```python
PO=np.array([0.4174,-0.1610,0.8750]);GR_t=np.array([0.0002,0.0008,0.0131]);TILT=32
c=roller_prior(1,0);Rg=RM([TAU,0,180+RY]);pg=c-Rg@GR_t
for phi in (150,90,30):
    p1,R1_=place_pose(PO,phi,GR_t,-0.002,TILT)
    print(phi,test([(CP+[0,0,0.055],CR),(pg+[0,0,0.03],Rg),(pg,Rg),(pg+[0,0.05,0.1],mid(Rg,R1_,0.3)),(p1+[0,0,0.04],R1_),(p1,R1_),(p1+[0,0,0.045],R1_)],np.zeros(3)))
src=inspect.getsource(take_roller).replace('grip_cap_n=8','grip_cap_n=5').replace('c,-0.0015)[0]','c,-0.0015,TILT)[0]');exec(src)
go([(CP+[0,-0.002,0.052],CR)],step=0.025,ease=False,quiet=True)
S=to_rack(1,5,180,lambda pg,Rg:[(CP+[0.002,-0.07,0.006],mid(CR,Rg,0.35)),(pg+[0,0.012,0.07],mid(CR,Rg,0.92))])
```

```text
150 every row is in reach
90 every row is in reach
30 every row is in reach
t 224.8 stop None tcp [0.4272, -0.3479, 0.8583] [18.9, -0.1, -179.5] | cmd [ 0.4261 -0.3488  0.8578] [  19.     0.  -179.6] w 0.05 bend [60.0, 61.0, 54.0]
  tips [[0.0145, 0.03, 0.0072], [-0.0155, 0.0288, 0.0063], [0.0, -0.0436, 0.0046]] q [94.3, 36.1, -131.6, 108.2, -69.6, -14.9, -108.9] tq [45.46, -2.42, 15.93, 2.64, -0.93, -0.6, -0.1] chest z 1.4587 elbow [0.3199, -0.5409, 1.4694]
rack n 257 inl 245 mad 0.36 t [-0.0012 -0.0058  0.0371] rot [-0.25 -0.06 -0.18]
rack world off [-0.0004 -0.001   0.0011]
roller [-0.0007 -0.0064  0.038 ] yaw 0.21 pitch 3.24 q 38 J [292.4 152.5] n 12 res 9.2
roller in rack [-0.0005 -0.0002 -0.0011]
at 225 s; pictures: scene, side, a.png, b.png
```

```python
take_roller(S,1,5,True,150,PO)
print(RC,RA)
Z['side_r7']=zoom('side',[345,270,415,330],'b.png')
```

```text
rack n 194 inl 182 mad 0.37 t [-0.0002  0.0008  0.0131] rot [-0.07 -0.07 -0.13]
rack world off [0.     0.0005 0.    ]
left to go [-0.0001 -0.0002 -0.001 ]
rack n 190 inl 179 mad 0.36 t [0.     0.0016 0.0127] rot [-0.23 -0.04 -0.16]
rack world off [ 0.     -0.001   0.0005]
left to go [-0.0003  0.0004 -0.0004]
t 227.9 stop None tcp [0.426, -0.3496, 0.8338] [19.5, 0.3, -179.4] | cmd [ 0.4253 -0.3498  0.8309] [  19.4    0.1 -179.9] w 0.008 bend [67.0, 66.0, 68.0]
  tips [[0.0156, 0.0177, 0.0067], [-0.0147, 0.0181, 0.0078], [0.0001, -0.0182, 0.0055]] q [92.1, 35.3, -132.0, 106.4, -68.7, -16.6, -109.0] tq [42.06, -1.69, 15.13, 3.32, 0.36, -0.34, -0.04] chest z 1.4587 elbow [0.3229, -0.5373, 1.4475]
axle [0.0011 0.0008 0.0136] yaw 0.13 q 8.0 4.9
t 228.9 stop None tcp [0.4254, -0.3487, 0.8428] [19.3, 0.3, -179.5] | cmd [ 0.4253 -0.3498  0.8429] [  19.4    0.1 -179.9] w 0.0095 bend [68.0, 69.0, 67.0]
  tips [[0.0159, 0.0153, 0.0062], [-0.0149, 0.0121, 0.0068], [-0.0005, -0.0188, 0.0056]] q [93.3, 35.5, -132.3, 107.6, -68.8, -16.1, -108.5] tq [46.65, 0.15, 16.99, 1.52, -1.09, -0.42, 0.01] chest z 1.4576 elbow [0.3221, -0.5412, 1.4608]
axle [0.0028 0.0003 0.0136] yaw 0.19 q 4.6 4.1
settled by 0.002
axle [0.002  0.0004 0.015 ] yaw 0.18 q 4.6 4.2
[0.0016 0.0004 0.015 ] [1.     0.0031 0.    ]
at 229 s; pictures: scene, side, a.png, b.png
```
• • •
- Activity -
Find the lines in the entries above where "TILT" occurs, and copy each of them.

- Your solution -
PO=np.array([0.4174,-0.1610,0.8750]);GR_t=np.array([0.0002,0.0008,0.0131]);TILT=32
    p1,R1_=place_pose(PO,phi,GR_t,-0.002,TILT)
src=inspect.getsource(take_roller).replace('grip_cap_n=8','grip_cap_n=5').replace('c,-0.0015)[0]','c,-0.0015,TILT)[0]');exec(src)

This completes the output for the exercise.